Citation: 2009 FCA 230

 

Present:          DESJARDINS J.A.

 

BETWEEN:

ASSOCIATION DES CRABIERS ACADIENS INC.,

a company duly incorporated under the laws

of New Brunswick, JOËL GIONET, on his own behalf

and in his capacity as President of the Association des crabiers acadiens inc.,

ASSOCIATION DES CRABIERS GASPÉSIENS INC.,

an incorporated association registered under the laws of Quebec,

MARC COUTURE, on his own behalf and in his capacity

as Administrator of the Association des crabiers gaspésiens inc.,

ASSOCIATION DES CRABIERS DE LA BAIE, an unincorporated

association registered under the laws of Quebec, DANIEL DESBOIS,

on his own behalf and in his capacity as Administrator of the Association

des crabiers de la Baie, and ROBERT F. HACHÉ

 

Appellants

 

and

ATTORNEY GENERAL OF CANADA

Respondent

 

Motion dealt with in writing without appearance of the parties.

 

Order delivered at Ottawa, Ontario, on July 9, 2009.

 

REASONS FOR ORDER BY:                                                                              DESJARDINS J.A.

 


Date: 20090709

Docket: 09-A-21

Citation: 2009 FCA 230

 

Present: DESJARDINS J.A.

 

BETWEEN:

ASSOCIATION DES CRABIERS ACADIENS INC.,

a company duly incorporated under the laws

of New Brunswick, JOËL GIONET, on his own behalf

and in his capacity as President of the Association des crabiers acadiens inc.,

ASSOCIATION DES CRABIERS GASPÉSIENS INC.,

an incorporated association registered under the laws of Quebec,

MARC COUTURE, on his own behalf and in his capacity

as Administrator of the Association des crabiers gaspésiens inc.,

ASSOCIATION DES CRABIERS DE LA BAIE, an unincorporated

association registered under the laws of Quebec, DANIEL DESBOIS,

on his own behalf and in his capacity as Administrator of the Association

des crabiers de la Baie, and ROBERT F. HACHÉ

 

Appellants

 

and

ATTORNEY GENERAL OF CANADA

Respondent

 

 

REASONS FOR ORDER

 

[1]               The appellants bring this motion before the Court under Rule 369 of the Federal Courts Rules, SOR/98-106, (the Rules), seeking an extension of time to file a notice of appeal from a decision of Justice Sean J. Harrington of the Federal Court, dated April 27, 2009. The motion also seeks an order allowing the notice of appeal attached as Exhibit F to David Quesnel’s affidavit to be filed in support of the motion.

 

[2]               In his decision, Justice Harrington dismissed the appellants’ request for production of materials pursuant to sections 317 and 318 of the Rules.

 

[3]               The appellants explain that the deadline to file the notice of appeal of the judgment a quo was missed by reason of a calculation error.

 

[4]               They allege that their appeal raises valid issues, that they have had a continuing intention to appeal the judgment a quo, that the respondent will suffer no prejudice if the order the appellants seek is made and that the order is necessary to do justice to the parties.

 

[5]               The respondent challenges but one point.
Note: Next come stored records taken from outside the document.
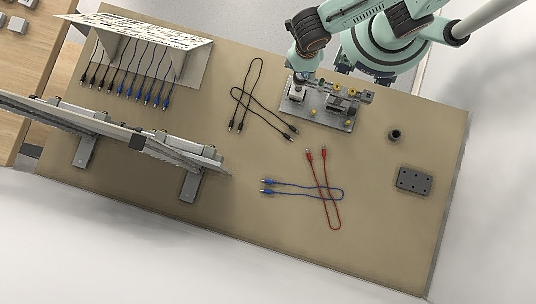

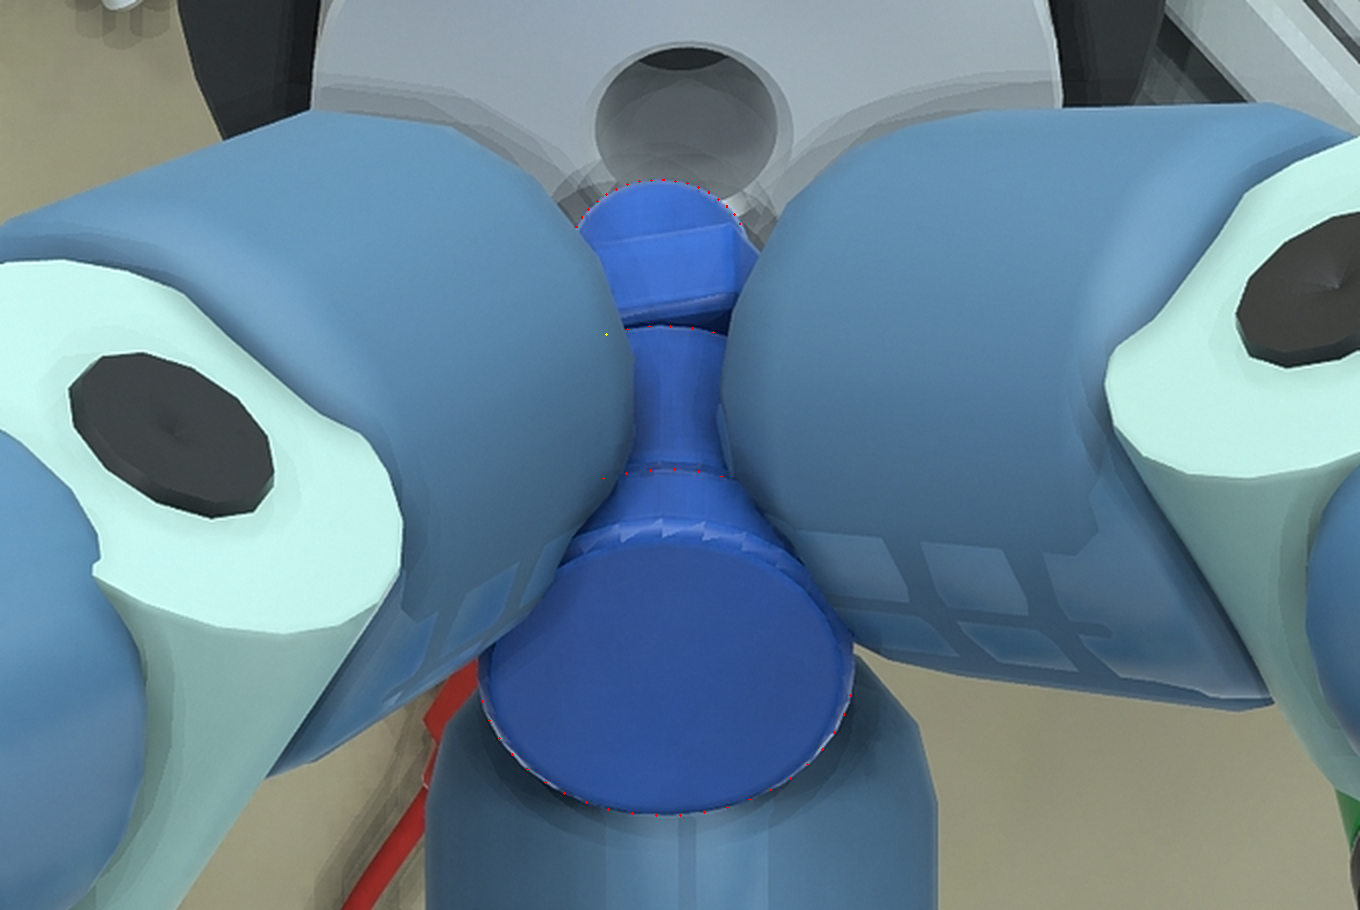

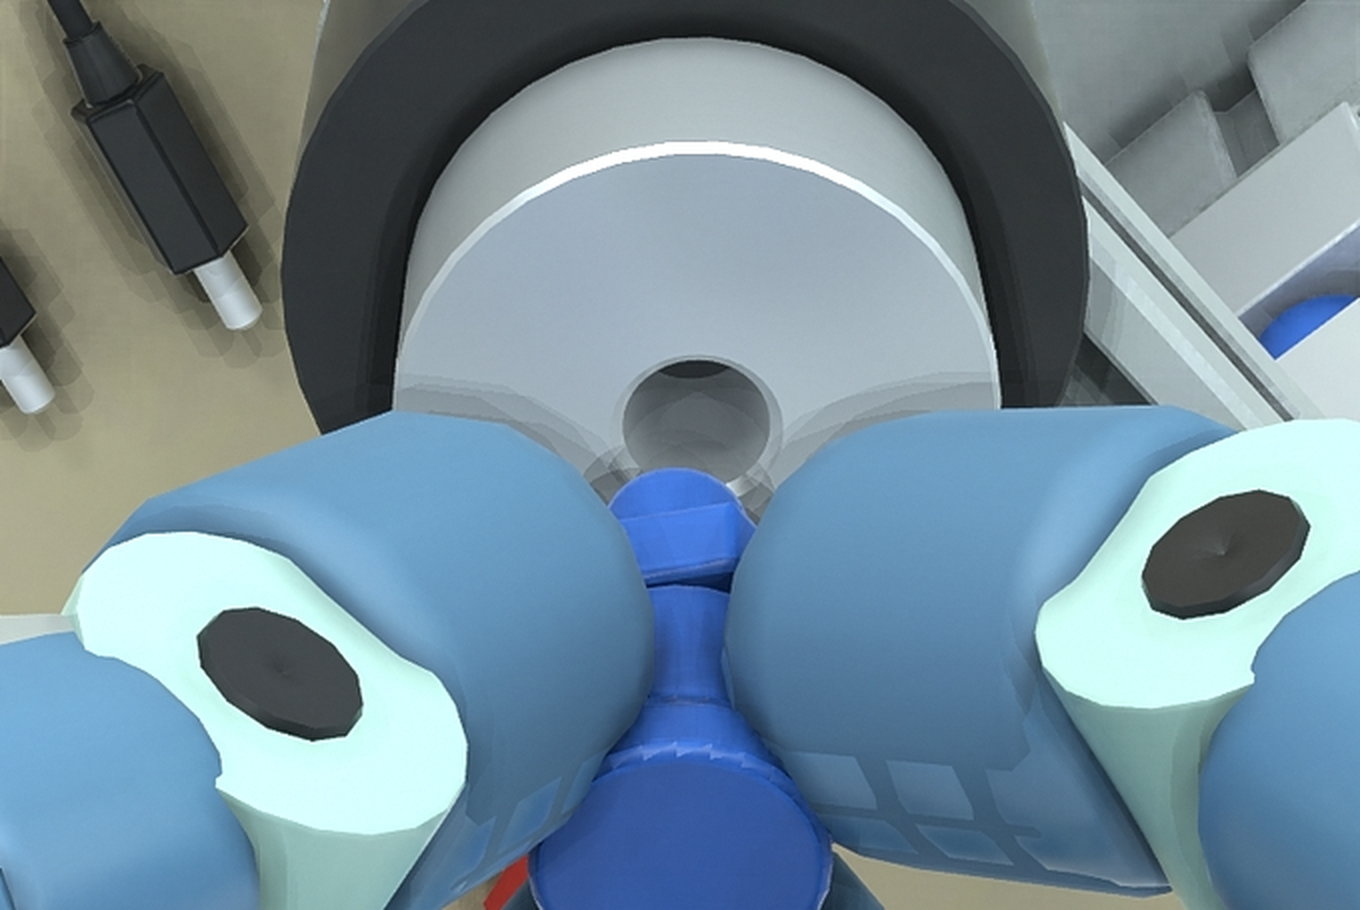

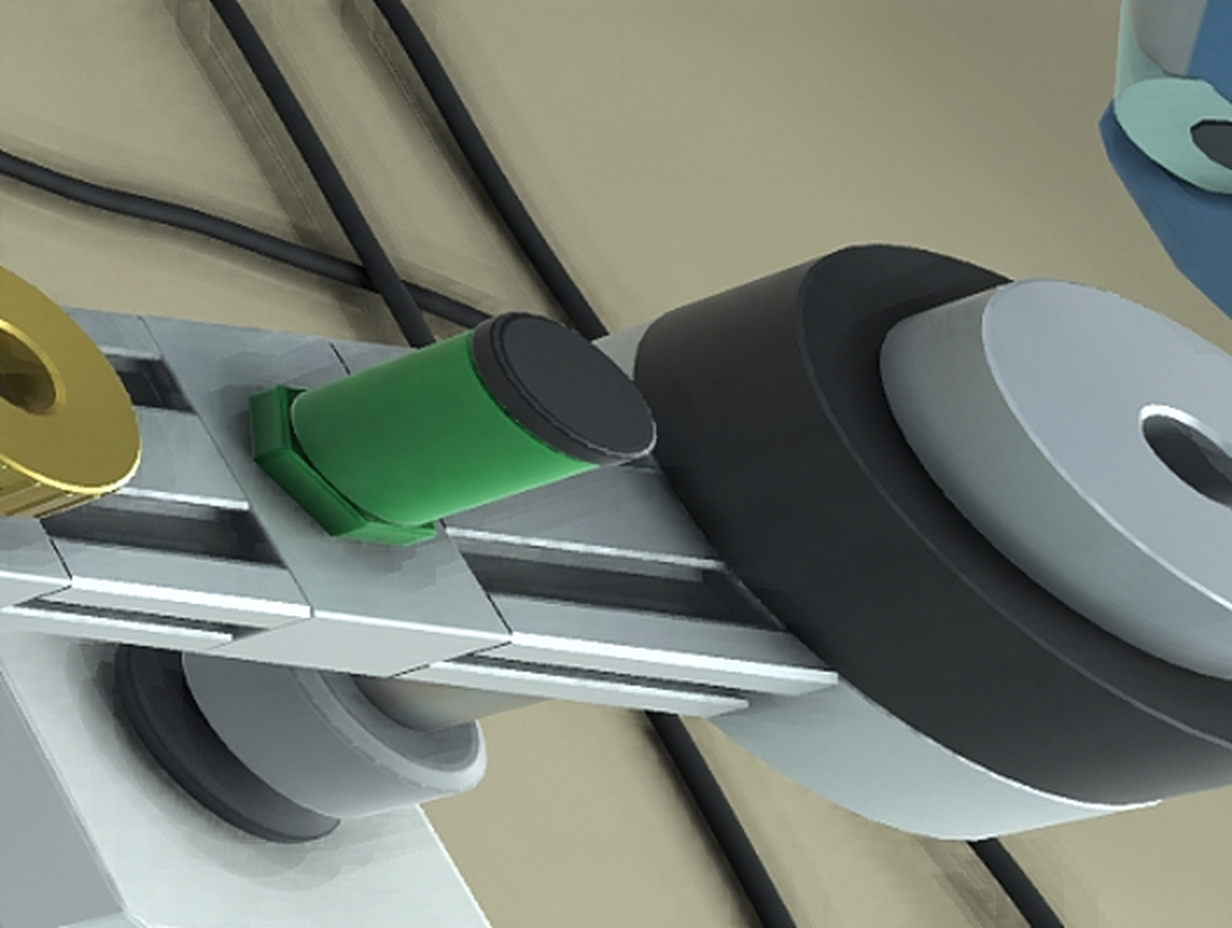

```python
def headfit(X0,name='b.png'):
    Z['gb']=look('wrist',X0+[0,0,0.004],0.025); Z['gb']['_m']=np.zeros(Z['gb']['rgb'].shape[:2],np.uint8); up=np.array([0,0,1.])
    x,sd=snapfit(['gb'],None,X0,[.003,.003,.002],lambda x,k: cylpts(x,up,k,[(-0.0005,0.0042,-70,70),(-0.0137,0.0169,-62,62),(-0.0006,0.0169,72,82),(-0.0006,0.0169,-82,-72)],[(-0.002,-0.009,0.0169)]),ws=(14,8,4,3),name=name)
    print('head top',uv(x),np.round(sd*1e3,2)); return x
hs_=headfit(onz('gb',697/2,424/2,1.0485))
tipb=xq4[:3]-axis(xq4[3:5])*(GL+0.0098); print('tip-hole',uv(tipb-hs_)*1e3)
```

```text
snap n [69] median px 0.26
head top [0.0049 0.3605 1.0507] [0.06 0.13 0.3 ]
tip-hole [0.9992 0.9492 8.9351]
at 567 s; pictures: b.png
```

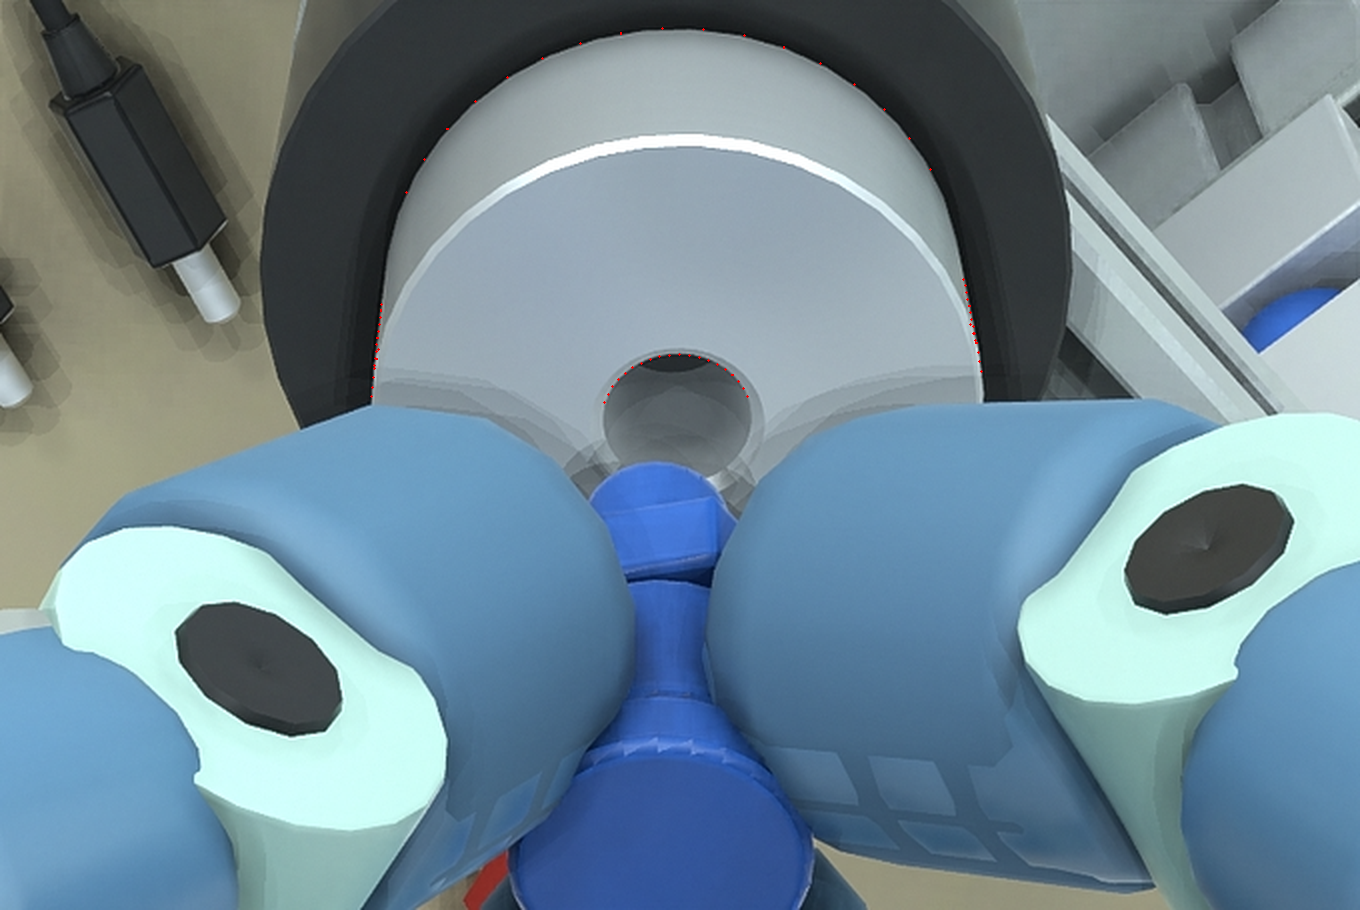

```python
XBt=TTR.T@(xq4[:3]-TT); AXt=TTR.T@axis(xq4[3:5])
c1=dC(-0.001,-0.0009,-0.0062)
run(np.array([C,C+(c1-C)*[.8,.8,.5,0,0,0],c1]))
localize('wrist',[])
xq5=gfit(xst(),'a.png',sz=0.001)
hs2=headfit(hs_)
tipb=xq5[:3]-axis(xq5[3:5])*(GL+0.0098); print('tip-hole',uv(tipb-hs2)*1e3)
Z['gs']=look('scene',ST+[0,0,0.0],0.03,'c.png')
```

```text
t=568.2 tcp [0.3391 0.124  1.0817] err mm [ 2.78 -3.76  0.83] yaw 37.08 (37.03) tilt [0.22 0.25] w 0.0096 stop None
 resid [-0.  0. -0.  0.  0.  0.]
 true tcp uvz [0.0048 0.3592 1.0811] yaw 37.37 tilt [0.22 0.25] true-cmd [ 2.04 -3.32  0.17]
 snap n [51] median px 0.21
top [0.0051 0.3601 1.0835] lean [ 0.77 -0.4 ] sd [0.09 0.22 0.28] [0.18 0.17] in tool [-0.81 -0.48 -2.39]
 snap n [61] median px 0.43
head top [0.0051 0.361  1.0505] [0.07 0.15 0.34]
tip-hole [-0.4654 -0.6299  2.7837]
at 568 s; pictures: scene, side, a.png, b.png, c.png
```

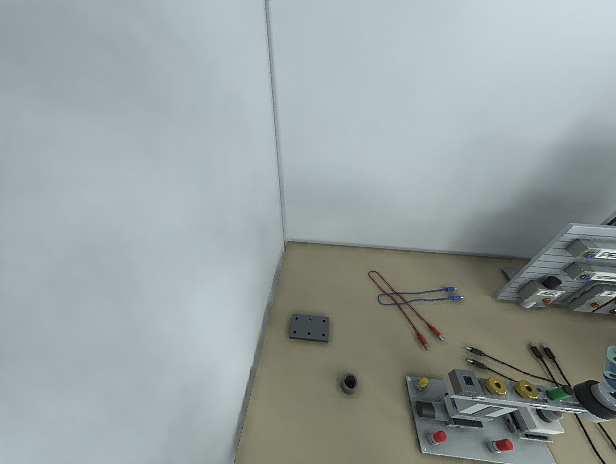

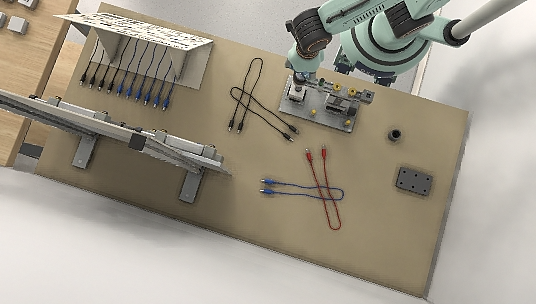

He alleges that the issues the appellants wish to submit to the Federal Court of Appeal are not valid issues and that nothing in their motion establishes that this appeal might have merit. The respondent is not contesting that there might be special circumstances showing or explaining why the appeal was not filed within the required time; that the appellants’ intention to appeal existed before the time to appeal ran out; that the delay has not been excessive; that the Crown will not be prejudiced in any way by an extension of time within which to appeal; and that it is in the interests of justice to grant the time extension.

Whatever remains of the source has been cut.